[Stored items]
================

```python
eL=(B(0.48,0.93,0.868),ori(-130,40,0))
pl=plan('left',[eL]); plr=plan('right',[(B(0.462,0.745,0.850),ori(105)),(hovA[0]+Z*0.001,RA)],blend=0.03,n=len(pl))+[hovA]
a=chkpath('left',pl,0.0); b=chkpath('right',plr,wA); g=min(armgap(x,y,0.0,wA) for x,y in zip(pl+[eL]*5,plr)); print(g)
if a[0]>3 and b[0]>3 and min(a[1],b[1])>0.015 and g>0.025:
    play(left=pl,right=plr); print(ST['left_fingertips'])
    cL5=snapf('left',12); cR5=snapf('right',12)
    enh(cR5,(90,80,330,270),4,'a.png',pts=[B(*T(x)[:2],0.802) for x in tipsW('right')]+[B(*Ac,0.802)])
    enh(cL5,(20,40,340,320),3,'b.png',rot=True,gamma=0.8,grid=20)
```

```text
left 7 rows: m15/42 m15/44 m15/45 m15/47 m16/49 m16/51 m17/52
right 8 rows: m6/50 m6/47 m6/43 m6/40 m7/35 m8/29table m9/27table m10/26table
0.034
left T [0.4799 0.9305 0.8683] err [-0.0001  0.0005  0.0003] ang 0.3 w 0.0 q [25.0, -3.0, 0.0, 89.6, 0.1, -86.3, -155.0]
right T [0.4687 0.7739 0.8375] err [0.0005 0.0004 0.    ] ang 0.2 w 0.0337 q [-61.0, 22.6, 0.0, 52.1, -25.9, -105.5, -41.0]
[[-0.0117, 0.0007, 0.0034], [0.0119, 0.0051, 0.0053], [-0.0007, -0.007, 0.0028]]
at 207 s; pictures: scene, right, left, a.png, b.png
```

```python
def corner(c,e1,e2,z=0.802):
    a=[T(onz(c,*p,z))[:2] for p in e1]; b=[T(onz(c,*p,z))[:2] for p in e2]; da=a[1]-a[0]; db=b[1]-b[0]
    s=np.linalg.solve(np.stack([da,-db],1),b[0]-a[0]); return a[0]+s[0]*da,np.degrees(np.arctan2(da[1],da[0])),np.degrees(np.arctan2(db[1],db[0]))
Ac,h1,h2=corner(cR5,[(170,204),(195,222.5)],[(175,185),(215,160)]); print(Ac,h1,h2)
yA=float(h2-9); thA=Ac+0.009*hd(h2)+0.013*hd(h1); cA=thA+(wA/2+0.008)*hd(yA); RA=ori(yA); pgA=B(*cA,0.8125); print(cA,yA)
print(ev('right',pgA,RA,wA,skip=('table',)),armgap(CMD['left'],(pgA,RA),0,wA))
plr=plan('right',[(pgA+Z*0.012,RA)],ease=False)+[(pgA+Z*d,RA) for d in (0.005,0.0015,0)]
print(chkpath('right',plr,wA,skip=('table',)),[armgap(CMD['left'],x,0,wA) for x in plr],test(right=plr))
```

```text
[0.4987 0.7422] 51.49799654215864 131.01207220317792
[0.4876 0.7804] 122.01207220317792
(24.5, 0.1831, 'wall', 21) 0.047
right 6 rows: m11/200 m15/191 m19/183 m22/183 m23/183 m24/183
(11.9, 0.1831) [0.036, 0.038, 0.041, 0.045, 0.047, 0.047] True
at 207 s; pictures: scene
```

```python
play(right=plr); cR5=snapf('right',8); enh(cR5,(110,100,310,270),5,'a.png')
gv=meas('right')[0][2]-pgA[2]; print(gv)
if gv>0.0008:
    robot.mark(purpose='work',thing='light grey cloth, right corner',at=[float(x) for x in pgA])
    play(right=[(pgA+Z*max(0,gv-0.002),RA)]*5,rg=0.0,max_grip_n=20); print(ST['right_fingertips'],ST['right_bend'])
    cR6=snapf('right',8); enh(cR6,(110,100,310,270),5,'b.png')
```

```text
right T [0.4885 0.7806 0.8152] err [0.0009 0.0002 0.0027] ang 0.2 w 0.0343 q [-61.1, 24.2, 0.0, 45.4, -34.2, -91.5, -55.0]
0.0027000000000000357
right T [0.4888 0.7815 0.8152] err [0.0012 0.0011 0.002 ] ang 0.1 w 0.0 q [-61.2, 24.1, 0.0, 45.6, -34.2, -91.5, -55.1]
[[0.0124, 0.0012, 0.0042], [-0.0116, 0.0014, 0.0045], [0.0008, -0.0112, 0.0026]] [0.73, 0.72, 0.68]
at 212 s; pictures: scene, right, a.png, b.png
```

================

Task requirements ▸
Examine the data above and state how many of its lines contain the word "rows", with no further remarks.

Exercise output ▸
3